Man attacked by veteran’s support dog sues over negligence
By KELLY YAMANOUCHI | The Atlanta Journal-Constitution | Published: May 29, 2019
ATLANTA (Tribune News Service) — An Alabama man who was attacked by a veteran’s emotional support animal while on a Delta Air Lines flight from Atlanta to San Diego is now suing the airline and the veteran.
The Atlanta Journal-Constitution reported Tuesday that Marlin Jackson is accusing the defendants of negligence.
The lawsuit says it happened as the flight was boarding in June 2017. Jackson was in a window seat and the dog was next to him, in the lap of Ronald Kevin Mundy Jr. The attack left Jackson’s face permanently scarred.
The lawsuit says Delta didn’t verify the dog was trained or met the requirements of a service animal. A police report says the Marine Corps veteran’s dog was a chocolate lab pointer mix. Airlines later made changes to policies for emotional support animals.
The attack during boarding of a flight from Atlanta to San Diego gained national attention and was followed by a series of changes to airline policies for emotional support and service animals. The federal government is also reviewing its policies for emotional support and service animals on flights.
“While Mr. Jackson was securing his seatbelt, the animal began to growl” at him, according to the lawsuit. The dog then bit Jackson several times.
“The attack was briefly interrupted when the animal was pulled away from Mr. Jackson. However, the animal broke free and again mauled Mr. Jackson’s face,” the lawsuit alleges.
Jackson, who lives in Alabama, “bled so profusely that the entire row of seats had to be removed from the airplane,” according to the complaint.
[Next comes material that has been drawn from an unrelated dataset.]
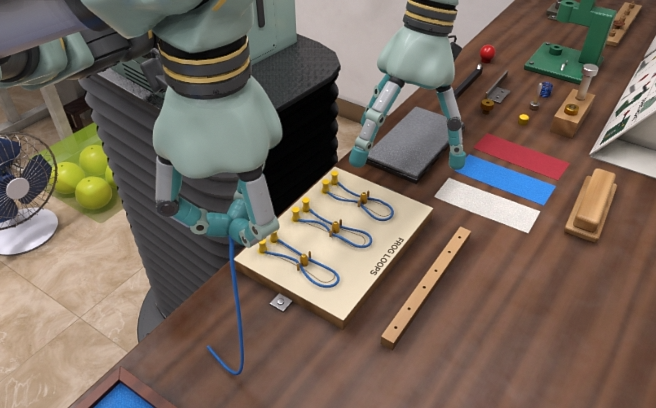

He suffered lacerations and punctures to his face and upper body requiring 28 stitches and medical treatment, it says. The lawsuit also alleges Jackson suffered permanent injury and loss of sensation in areas of his face, “severe physical pain and suffering,” emotional distress and mental anguish, loss of income or earning potential, and substantial medical bills. “His entire lifestyle has been severely impaired by this attack,” the litigation states.
Delta, the suit alleges, “took no action to verify or document the behavioral training of the large animal,” such as requiring signed documentation showing the animal is trained and can behave in the airplane setting. “Such measures were feasible at the time but were not in effect until after this attack,” according to the complaint.
Delta said it does not comment on pending litigation.
After the attack, Delta tightened restrictions on emotional support animals by requiring a “confirmation of animal training” form and other documents. It also banned pit bulls as service or support animals.
The airline said it “continuously reviews and enhances its policies and procedures for animals onboard as part of its commitment to health, safety and protecting the rights of customers with disabilities.”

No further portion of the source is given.